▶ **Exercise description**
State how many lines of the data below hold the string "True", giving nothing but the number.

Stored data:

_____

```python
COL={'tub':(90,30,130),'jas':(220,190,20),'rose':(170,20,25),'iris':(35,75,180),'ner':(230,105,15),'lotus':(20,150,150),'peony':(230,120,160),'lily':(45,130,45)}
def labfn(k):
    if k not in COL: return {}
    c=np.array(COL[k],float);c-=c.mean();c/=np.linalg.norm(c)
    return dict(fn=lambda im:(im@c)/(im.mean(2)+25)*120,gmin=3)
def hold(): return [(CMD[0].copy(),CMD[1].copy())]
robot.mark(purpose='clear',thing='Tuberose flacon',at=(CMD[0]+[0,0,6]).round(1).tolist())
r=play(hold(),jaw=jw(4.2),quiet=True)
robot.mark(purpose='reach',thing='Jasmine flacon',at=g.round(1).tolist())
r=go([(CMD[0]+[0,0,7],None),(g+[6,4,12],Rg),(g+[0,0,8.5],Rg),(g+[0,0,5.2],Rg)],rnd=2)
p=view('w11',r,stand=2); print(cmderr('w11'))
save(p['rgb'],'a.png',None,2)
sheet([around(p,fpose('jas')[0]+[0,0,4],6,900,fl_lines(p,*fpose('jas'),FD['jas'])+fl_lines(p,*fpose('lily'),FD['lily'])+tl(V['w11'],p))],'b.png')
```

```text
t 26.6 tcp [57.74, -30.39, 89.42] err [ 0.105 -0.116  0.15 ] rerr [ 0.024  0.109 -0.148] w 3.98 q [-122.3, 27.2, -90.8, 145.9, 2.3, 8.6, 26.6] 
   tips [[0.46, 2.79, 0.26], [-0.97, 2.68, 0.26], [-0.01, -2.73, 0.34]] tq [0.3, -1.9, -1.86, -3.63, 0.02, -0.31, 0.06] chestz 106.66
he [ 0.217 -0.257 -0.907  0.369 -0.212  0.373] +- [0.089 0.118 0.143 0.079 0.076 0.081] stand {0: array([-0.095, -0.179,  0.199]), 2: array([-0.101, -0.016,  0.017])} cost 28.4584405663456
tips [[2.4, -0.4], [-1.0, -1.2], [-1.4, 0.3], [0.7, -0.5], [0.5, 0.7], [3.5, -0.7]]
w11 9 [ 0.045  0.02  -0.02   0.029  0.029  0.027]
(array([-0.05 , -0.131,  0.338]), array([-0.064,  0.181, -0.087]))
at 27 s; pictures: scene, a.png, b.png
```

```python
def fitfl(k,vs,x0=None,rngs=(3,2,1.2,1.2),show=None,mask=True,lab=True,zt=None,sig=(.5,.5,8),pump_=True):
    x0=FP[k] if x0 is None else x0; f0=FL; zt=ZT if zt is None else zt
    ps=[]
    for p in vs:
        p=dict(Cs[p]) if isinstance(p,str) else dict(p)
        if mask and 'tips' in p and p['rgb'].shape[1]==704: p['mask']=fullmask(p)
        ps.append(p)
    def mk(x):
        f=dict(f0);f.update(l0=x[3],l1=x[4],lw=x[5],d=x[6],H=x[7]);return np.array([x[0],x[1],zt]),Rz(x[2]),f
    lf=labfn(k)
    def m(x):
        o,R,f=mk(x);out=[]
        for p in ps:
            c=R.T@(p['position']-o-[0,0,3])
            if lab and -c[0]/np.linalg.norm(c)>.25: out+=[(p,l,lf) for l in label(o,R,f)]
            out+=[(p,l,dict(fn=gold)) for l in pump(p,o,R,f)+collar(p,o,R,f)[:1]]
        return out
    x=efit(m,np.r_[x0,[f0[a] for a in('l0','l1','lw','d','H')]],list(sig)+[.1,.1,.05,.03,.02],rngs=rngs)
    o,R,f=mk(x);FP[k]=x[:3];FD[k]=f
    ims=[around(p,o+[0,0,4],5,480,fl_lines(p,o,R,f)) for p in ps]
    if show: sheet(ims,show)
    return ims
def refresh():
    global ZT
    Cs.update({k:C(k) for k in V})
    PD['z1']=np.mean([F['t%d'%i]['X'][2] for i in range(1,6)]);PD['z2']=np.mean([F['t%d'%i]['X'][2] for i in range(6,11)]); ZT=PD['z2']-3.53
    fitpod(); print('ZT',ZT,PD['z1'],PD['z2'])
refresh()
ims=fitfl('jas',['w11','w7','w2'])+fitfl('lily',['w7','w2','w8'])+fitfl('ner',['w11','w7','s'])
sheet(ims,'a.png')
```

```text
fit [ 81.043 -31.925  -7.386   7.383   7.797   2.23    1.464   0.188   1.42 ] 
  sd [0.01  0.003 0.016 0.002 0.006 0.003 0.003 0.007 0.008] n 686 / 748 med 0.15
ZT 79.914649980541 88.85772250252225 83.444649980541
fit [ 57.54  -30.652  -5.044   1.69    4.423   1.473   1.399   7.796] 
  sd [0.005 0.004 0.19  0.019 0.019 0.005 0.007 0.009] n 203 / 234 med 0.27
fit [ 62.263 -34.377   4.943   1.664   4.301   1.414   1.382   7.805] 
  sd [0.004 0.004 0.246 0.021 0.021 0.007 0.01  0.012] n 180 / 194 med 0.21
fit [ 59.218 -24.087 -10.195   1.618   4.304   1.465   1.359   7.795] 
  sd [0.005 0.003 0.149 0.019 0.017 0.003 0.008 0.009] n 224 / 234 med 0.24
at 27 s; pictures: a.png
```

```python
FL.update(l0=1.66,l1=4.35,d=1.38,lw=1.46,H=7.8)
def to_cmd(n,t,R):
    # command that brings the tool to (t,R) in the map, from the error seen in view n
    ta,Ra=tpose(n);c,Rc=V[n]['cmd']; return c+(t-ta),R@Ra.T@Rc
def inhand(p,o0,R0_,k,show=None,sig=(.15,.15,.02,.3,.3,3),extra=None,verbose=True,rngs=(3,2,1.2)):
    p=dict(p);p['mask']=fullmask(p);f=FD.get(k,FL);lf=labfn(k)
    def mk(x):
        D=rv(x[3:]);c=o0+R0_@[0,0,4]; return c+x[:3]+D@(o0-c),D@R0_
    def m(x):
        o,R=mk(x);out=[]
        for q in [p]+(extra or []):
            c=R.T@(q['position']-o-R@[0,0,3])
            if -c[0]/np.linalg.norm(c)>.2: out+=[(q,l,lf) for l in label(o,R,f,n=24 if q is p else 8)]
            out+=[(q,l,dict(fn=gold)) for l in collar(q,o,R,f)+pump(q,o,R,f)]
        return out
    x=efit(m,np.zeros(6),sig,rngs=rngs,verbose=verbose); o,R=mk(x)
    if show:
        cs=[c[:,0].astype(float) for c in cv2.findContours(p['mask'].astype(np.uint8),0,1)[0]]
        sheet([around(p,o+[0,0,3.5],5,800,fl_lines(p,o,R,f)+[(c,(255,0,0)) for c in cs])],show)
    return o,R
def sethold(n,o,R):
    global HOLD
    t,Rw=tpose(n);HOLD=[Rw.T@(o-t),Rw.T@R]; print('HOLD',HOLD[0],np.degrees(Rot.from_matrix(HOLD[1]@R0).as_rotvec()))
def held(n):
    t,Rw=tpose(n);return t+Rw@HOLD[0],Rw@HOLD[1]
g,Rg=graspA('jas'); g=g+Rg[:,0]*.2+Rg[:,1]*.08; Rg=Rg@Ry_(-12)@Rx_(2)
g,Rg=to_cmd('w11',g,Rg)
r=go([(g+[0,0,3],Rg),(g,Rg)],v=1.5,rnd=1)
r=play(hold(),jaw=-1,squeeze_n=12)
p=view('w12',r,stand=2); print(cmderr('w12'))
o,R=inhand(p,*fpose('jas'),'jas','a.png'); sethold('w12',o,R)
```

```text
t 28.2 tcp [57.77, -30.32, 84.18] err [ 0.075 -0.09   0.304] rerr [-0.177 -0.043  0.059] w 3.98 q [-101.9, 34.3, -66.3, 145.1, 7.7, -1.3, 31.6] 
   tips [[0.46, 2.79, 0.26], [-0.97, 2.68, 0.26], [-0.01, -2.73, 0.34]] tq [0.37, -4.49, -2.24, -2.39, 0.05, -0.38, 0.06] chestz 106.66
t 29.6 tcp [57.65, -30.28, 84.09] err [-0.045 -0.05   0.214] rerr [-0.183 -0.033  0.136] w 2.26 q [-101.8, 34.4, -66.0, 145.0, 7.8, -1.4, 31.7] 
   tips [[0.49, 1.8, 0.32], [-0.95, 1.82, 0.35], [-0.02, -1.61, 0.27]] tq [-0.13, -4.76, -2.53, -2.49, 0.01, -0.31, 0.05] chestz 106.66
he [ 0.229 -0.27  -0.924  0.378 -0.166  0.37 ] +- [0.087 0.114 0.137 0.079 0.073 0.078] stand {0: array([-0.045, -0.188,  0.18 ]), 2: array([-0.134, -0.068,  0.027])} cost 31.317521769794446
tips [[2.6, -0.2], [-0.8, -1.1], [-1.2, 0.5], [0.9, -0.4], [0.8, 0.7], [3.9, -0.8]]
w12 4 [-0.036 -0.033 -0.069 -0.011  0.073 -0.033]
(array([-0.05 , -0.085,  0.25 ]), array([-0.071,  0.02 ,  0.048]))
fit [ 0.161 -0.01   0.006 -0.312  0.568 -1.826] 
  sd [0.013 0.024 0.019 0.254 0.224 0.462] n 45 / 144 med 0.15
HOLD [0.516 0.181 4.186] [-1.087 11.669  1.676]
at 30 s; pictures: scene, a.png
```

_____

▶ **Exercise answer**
3